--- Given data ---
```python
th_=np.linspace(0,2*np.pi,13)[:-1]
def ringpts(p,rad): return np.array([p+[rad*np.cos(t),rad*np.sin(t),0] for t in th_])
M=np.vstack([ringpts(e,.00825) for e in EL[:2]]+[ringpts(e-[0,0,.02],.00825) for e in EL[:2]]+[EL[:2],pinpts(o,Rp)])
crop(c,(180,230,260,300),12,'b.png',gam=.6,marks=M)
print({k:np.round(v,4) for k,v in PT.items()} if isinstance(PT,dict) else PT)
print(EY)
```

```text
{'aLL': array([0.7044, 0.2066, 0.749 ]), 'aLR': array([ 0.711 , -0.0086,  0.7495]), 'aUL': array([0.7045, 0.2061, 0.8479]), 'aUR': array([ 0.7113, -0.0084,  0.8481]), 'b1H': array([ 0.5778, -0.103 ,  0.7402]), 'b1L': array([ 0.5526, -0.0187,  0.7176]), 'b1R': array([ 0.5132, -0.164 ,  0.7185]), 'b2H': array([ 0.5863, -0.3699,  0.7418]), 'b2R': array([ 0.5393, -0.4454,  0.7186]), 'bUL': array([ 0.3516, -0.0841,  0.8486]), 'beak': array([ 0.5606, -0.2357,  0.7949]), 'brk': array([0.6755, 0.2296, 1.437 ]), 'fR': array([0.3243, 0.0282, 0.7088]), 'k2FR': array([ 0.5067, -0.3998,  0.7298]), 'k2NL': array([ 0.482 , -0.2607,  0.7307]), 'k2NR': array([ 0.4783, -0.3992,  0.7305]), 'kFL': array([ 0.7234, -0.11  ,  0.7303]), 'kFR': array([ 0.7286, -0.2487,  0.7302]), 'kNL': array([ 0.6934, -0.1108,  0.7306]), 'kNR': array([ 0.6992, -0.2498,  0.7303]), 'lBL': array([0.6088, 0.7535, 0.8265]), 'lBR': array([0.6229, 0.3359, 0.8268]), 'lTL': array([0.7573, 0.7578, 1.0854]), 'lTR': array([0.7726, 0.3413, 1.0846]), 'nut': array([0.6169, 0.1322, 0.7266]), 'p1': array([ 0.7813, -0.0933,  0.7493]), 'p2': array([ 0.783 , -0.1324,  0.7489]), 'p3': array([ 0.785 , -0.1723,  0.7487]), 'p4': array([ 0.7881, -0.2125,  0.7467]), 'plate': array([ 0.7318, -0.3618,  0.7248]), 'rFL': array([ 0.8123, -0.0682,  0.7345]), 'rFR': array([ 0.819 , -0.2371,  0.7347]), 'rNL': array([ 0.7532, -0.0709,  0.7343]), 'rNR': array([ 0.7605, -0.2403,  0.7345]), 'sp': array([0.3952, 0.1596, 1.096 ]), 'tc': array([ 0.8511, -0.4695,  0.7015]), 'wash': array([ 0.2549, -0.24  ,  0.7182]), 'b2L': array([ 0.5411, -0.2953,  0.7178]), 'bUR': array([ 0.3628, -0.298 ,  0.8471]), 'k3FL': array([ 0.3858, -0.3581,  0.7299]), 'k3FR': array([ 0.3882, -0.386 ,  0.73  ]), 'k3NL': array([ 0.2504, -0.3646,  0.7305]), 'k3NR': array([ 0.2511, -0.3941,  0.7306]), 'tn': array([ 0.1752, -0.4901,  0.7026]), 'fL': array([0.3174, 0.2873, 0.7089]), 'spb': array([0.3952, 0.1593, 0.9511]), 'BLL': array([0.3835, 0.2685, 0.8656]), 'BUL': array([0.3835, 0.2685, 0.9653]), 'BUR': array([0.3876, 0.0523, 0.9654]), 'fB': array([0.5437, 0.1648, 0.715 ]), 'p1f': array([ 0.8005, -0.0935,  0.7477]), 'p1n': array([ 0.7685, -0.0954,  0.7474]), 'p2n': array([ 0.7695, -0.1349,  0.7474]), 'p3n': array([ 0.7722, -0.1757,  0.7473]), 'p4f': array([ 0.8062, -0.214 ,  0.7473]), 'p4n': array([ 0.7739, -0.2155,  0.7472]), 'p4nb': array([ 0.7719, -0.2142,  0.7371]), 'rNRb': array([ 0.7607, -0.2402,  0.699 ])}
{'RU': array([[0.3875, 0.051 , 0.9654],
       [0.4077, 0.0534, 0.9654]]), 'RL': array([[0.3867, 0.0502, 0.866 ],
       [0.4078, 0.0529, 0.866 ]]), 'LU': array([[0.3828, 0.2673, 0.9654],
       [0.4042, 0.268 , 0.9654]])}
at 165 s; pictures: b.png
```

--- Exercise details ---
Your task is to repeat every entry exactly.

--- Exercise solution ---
```python
th_=np.linspace(0,2*np.pi,13)[:-1]
def ringpts(p,rad): return np.array([p+[rad*np.cos(t),rad*np.sin(t),0] for t in th_])
M=np.vstack([ringpts(e,.00825) for e in EL[:2]]+[ringpts(e-[0,0,.02],.00825) for e in EL[:2]]+[EL[:2],pinpts(o,Rp)])
crop(c,(180,230,260,300),12,'b.png',gam=.6,marks=M)
print({k:np.round(v,4) for k,v in PT.items()} if isinstance(PT,dict) else PT)
print(EY)
```

```text
{'aLL': array([0.7044, 0.2066, 0.749 ]), 'aLR': array([ 0.711 , -0.0086,  0.7495]), 'aUL': array([0.7045, 0.2061, 0.8479]), 'aUR': array([ 0.7113, -0.0084,  0.8481]), 'b1H': array([ 0.5778, -0.103 ,  0.7402]), 'b1L': array([ 0.5526, -0.0187,  0.7176]), 'b1R': array([ 0.5132, -0.164 ,  0.7185]), 'b2H': array([ 0.5863, -0.3699,  0.7418]), 'b2R': array([ 0.5393, -0.4454,  0.7186]), 'bUL': array([ 0.3516, -0.0841,  0.8486]), 'beak': array([ 0.5606, -0.2357,  0.7949]), 'brk': array([0.6755, 0.2296, 1.437 ]), 'fR': array([0.3243, 0.0282, 0.7088]), 'k2FR': array([ 0.5067, -0.3998,  0.7298]), 'k2NL': array([ 0.482 , -0.2607,  0.7307]), 'k2NR': array([ 0.4783, -0.3992,  0.7305]), 'kFL': array([ 0.7234, -0.11  ,  0.7303]), 'kFR': array([ 0.7286, -0.2487,  0.7302]), 'kNL': array([ 0.6934, -0.1108,  0.7306]), 'kNR': array([ 0.6992, -0.2498,  0.7303]), 'lBL': array([0.6088, 0.7535, 0.8265]), 'lBR': array([0.6229, 0.3359, 0.8268]), 'lTL': array([0.7573, 0.7578, 1.0854]), 'lTR': array([0.7726, 0.3413, 1.0846]), 'nut': array([0.6169, 0.1322, 0.7266]), 'p1': array([ 0.7813, -0.0933,  0.7493]), 'p2': array([ 0.783 , -0.1324,  0.7489]), 'p3': array([ 0.785 , -0.1723,  0.7487]), 'p4': array([ 0.7881, -0.2125,  0.7467]), 'plate': array([ 0.7318, -0.3618,  0.7248]), 'rFL': array([ 0.8123, -0.0682,  0.7345]), 'rFR': array([ 0.819 , -0.2371,  0.7347]), 'rNL': array([ 0.7532, -0.0709,  0.7343]), 'rNR': array([ 0.7605, -0.2403,  0.7345]), 'sp': array([0.3952, 0.1596, 1.096 ]), 'tc': array([ 0.8511, -0.4695,  0.7015]), 'wash': array([ 0.2549, -0.24  ,  0.7182]), 'b2L': array([ 0.5411, -0.2953,  0.7178]), 'bUR': array([ 0.3628, -0.298 ,  0.8471]), 'k3FL': array([ 0.3858, -0.3581,  0.7299]), 'k3FR': array([ 0.3882, -0.386 ,  0.73  ]), 'k3NL': array([ 0.2504, -0.3646,  0.7305]), 'k3NR': array([ 0.2511, -0.3941,  0.7306]), 'tn': array([ 0.1752, -0.4901,  0.7026]), 'fL': array([0.3174, 0.2873, 0.7089]), 'spb': array([0.3952, 0.1593, 0.9511]), 'BLL': array([0.3835, 0.2685, 0.8656]), 'BUL': array([0.3835, 0.2685, 0.9653]), 'BUR': array([0.3876, 0.0523, 0.9654]), 'fB': array([0.5437, 0.1648, 0.715 ]), 'p1f': array([ 0.8005, -0.0935,  0.7477]), 'p1n': array([ 0.7685, -0.0954,  0.7474]), 'p2n': array([ 0.7695, -0.1349,  0.7474]), 'p3n': array([ 0.7722, -0.1757,  0.7473]), 'p4f': array([ 0.8062, -0.214 ,  0.7473]), 'p4n': array([ 0.7739, -0.2155,  0.7472]), 'p4nb': array([ 0.7719, -0.2142,  0.7371]), 'rNRb': array([ 0.7607, -0.2402,  0.699 ])}
{'RU': array([[0.3875, 0.051 , 0.9654],
       [0.4077, 0.0534, 0.9654]]), 'RL': array([[0.3867, 0.0502, 0.866 ],
       [0.4078, 0.0529, 0.866 ]]), 'LU': array([[0.3828, 0.2673, 0.9654],
       [0.4042, 0.268 , 0.9654]])}
at 165 s; pictures: b.png
```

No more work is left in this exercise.